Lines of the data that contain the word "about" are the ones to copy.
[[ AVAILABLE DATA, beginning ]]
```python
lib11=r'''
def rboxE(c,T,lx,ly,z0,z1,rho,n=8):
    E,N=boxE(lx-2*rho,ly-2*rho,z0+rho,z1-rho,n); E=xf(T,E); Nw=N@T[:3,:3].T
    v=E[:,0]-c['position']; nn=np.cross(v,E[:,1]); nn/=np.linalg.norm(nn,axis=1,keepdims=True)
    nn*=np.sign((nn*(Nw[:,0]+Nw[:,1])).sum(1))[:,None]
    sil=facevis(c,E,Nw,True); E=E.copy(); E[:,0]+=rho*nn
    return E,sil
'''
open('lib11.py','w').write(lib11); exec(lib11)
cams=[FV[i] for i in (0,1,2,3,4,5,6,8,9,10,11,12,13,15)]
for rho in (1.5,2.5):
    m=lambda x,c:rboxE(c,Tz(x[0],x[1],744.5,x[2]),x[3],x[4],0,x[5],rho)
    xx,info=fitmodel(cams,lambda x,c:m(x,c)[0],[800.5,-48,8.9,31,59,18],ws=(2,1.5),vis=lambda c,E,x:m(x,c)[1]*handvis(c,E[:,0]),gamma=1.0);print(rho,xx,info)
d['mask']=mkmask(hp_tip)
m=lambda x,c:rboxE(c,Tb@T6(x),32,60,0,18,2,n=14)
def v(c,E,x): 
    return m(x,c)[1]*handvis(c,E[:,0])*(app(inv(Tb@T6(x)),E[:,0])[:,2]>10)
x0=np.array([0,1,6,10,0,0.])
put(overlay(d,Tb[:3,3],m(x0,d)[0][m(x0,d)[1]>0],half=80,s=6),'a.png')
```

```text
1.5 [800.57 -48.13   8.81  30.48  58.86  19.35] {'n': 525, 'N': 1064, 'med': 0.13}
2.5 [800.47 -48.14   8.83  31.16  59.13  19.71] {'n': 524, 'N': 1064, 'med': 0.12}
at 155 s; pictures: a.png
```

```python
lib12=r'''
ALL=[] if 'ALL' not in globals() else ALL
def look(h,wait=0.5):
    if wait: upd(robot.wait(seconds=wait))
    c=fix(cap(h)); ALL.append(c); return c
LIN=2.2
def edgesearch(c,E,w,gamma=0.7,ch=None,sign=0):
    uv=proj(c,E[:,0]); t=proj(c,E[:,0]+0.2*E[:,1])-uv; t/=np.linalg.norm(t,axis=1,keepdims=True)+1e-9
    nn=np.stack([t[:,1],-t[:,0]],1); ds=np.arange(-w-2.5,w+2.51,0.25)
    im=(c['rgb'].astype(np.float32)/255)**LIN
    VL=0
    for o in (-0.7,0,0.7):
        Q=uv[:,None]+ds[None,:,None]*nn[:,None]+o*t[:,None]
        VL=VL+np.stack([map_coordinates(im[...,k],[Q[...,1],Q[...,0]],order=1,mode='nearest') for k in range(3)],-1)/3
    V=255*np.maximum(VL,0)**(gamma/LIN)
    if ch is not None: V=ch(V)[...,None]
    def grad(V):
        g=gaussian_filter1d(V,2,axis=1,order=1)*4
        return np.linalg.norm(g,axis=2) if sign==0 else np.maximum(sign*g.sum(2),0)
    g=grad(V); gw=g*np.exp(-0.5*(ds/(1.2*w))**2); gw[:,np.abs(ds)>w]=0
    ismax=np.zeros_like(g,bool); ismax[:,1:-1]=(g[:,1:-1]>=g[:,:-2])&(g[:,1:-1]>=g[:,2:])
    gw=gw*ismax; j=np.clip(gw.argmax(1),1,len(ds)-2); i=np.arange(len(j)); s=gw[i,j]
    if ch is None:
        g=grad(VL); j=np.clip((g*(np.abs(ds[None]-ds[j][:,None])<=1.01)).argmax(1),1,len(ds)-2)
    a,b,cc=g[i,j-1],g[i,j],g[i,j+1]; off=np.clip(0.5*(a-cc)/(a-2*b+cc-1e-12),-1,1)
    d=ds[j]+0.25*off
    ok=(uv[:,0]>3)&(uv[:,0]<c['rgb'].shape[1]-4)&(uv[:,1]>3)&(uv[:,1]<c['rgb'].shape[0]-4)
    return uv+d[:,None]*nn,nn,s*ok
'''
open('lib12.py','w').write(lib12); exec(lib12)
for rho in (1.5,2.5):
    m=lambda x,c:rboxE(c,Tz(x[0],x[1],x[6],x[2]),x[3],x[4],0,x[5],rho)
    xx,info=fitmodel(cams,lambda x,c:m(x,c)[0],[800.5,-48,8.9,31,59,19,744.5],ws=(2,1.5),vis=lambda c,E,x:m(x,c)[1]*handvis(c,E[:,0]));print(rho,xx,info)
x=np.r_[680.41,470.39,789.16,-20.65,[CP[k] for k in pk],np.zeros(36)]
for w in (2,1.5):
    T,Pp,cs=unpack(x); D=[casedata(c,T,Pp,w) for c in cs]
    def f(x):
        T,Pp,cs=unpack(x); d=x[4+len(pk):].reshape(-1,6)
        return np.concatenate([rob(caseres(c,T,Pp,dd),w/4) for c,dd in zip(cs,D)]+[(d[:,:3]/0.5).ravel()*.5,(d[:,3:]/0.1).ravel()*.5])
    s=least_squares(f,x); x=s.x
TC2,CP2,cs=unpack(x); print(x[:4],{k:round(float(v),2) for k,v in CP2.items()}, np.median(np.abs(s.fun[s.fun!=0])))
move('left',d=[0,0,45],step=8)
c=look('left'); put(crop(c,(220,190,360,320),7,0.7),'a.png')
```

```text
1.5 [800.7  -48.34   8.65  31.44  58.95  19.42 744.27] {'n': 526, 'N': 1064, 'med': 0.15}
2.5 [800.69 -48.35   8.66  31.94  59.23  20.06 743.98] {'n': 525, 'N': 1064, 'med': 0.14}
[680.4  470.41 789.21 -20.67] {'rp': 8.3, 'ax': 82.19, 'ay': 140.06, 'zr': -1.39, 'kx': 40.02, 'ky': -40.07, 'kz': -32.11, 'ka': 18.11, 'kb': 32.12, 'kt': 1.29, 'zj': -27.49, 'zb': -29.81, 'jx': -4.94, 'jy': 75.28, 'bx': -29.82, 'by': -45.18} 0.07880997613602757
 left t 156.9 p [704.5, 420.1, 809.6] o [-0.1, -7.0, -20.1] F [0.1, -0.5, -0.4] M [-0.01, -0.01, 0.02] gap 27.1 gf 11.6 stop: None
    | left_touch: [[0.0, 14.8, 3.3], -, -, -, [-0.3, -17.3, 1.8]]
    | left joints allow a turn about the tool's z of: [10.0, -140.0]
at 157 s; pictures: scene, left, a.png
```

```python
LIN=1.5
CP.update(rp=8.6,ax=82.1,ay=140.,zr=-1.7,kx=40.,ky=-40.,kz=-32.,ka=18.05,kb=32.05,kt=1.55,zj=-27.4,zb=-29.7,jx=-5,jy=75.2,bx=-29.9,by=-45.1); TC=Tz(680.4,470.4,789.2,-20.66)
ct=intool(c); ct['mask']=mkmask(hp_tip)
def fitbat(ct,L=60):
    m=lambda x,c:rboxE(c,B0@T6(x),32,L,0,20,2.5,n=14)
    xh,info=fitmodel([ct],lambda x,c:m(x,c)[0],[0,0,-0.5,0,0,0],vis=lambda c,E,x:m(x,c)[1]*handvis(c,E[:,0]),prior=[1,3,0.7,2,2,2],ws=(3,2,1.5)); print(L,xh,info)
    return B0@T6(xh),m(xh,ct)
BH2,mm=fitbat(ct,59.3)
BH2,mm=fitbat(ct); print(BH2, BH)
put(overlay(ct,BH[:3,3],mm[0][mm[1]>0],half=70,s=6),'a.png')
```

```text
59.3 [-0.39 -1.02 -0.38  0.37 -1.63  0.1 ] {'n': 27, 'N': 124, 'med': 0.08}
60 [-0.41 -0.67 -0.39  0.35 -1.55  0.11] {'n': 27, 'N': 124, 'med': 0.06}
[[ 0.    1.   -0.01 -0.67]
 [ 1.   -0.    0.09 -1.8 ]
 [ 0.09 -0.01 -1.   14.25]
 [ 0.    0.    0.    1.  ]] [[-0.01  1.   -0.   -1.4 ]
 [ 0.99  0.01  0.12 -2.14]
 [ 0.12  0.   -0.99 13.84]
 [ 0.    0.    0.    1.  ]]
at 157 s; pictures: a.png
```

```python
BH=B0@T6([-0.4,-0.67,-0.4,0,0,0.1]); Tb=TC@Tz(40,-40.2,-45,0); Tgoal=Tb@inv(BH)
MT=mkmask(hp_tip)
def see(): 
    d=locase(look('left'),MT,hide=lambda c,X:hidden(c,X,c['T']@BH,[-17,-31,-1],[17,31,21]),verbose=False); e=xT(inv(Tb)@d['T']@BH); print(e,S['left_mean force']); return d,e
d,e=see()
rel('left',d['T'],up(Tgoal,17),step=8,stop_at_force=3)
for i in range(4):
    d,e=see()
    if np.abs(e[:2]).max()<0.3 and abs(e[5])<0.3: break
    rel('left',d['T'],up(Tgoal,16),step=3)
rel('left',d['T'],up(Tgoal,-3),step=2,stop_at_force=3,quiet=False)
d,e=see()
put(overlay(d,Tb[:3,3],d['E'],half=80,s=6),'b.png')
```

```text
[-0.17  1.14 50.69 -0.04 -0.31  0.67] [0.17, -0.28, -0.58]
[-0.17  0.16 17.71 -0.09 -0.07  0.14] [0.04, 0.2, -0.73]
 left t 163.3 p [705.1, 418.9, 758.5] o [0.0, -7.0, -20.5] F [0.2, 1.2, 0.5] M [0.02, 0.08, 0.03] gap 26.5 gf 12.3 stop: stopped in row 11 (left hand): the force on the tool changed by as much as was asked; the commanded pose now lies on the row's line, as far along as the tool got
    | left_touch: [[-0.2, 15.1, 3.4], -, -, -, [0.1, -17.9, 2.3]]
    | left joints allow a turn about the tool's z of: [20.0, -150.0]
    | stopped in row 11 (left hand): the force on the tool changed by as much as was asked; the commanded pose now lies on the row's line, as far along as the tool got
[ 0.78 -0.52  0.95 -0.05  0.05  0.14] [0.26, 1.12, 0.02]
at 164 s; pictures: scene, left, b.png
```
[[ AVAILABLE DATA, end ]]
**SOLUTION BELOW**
    | left joints allow a turn about the tool's z of: [10.0, -140.0]
    | left joints allow a turn about the tool's z of: [20.0, -150.0]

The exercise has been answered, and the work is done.